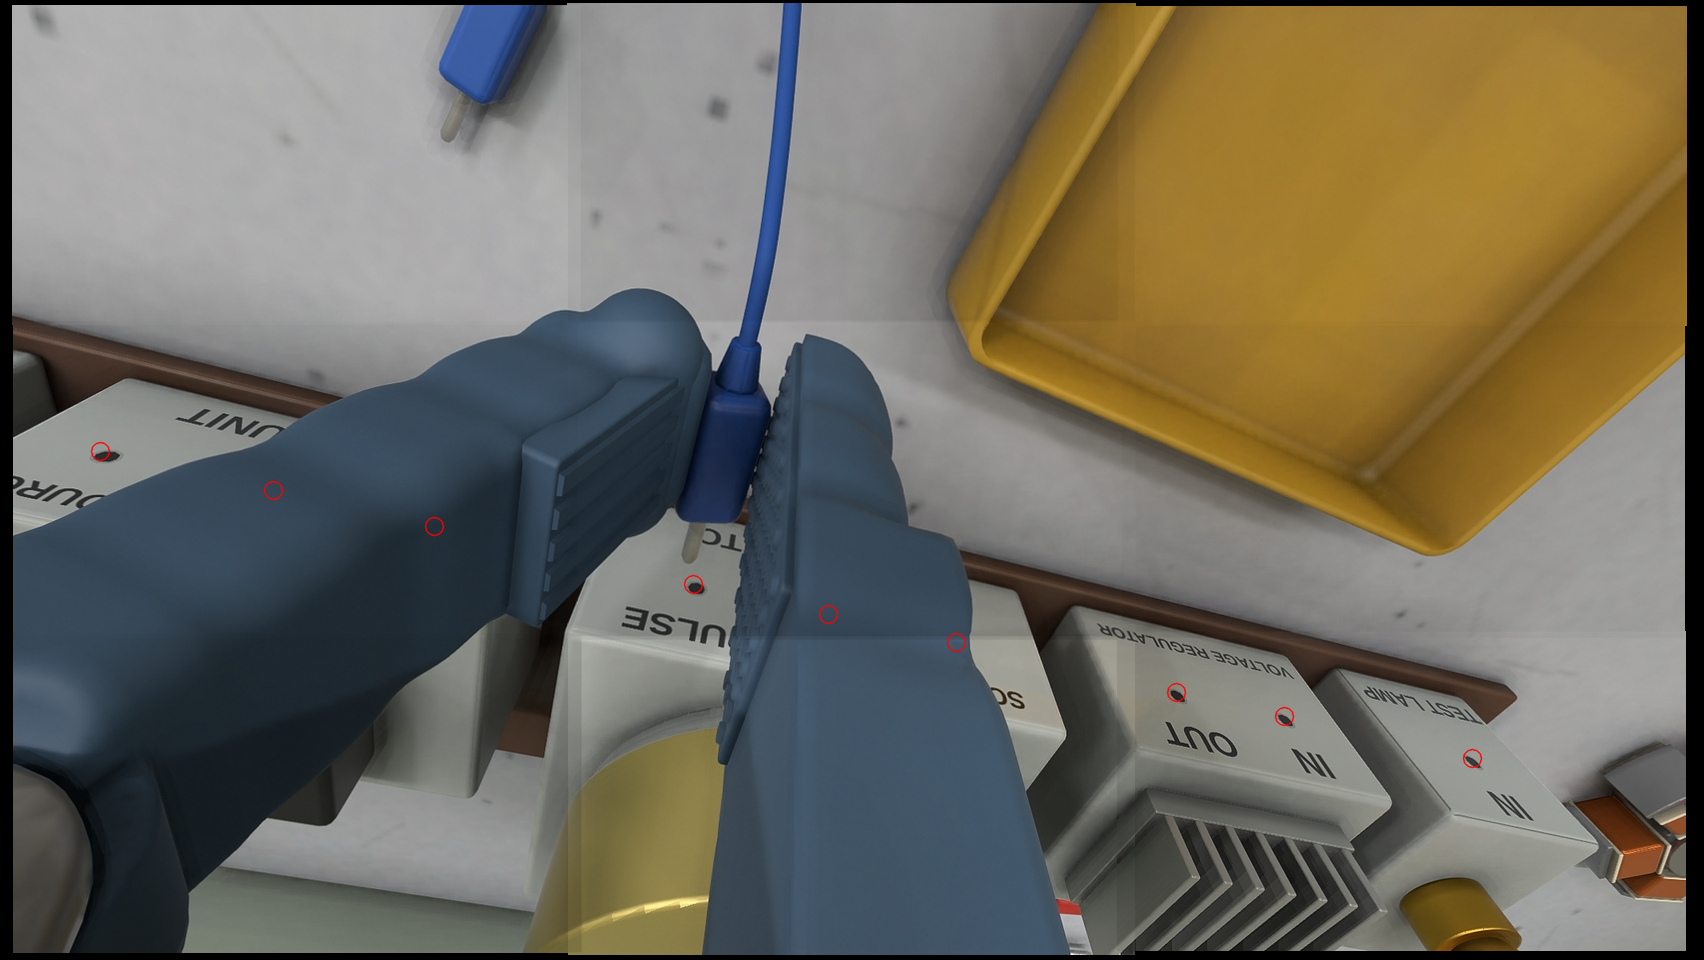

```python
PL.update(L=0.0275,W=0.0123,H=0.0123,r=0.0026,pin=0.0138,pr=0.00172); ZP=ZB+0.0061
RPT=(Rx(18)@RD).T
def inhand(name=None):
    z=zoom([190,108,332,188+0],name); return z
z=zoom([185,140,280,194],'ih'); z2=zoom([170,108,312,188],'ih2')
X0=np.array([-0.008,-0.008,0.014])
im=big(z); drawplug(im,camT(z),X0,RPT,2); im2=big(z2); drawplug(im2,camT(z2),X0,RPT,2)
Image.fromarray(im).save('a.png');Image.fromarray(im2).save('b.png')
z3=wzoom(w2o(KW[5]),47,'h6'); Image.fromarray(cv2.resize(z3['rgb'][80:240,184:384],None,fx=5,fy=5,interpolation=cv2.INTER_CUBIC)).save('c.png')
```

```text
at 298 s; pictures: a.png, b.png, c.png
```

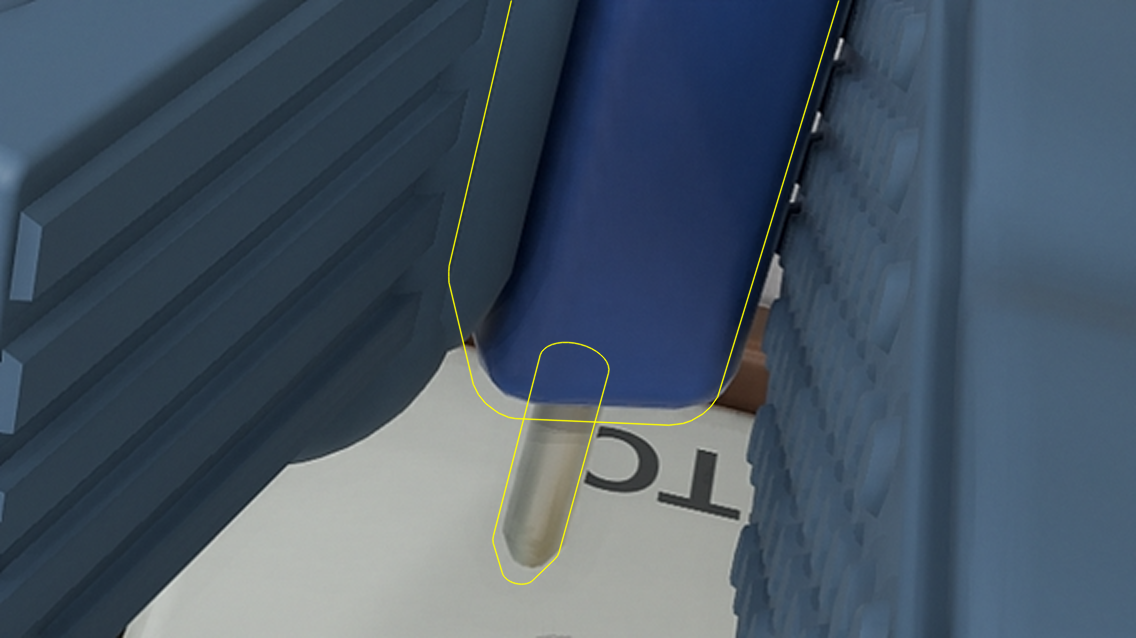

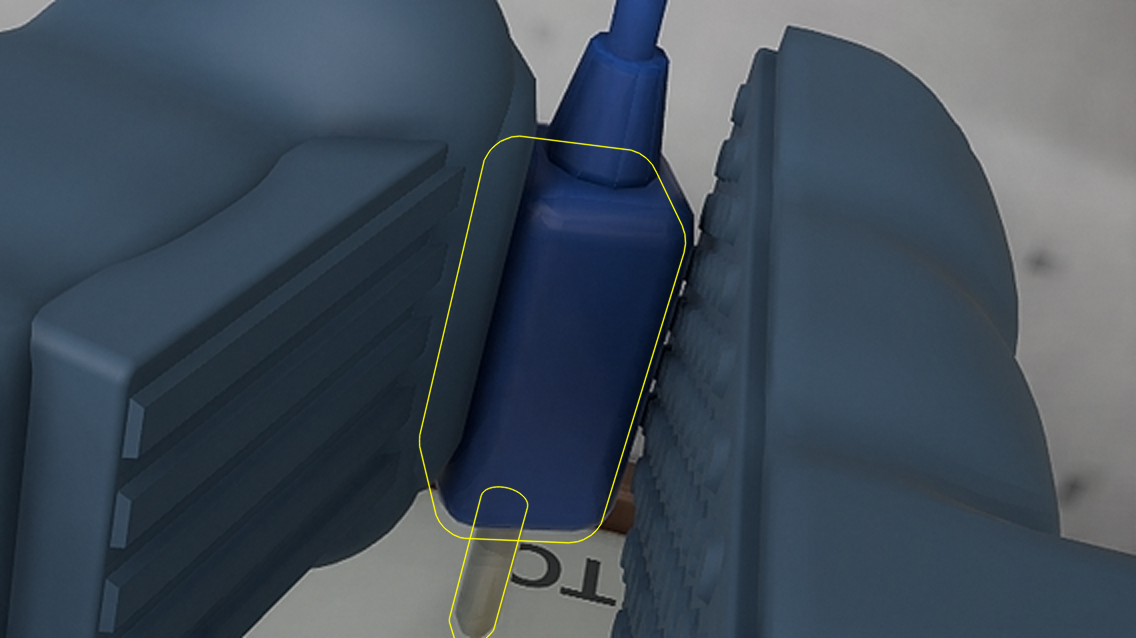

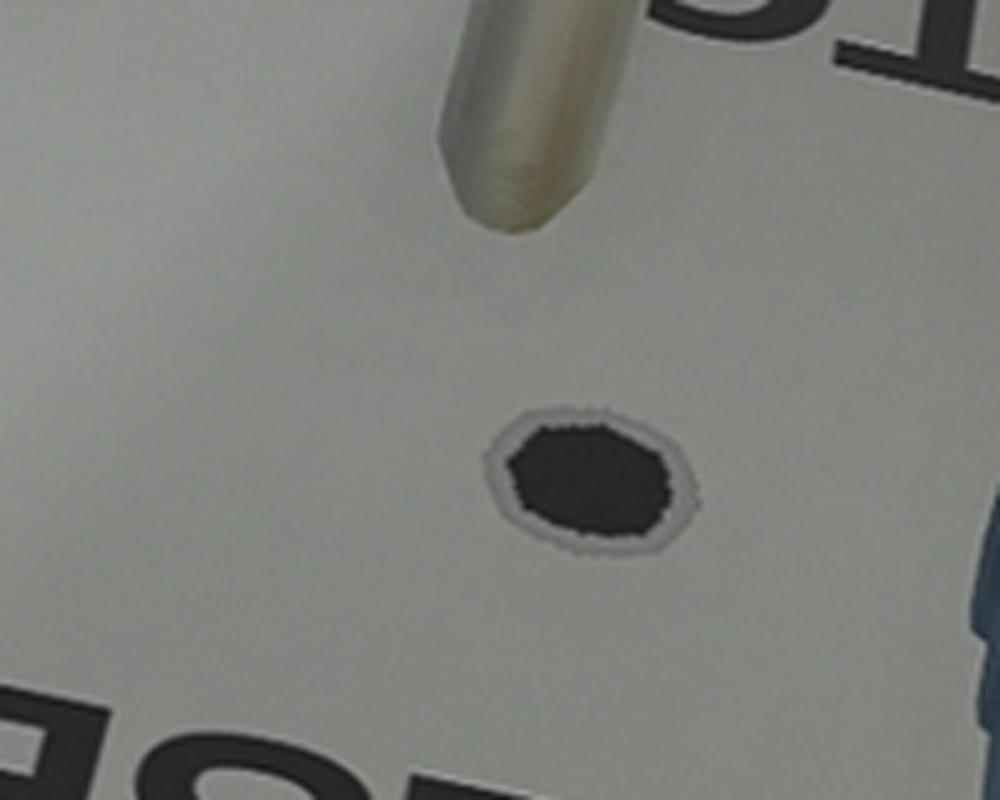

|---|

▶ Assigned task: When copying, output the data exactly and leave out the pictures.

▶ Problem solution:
```python
PL.update(L=0.0275,W=0.0123,H=0.0123,r=0.0026,pin=0.0138,pr=0.00172); ZP=ZB+0.0061
RPT=(Rx(18)@RD).T
def inhand(name=None):
    z=zoom([190,108,332,188+0],name); return z
z=zoom([185,140,280,194],'ih'); z2=zoom([170,108,312,188],'ih2')
X0=np.array([-0.008,-0.008,0.014])
im=big(z); drawplug(im,camT(z),X0,RPT,2); im2=big(z2); drawplug(im2,camT(z2),X0,RPT,2)
Image.fromarray(im).save('a.png');Image.fromarray(im2).save('b.png')
z3=wzoom(w2o(KW[5]),47,'h6'); Image.fromarray(cv2.resize(z3['rgb'][80:240,184:384],None,fx=5,fy=5,interpolation=cv2.INTER_CUBIC)).save('c.png')
```

```text
at 298 s; pictures: a.png, b.png, c.png
```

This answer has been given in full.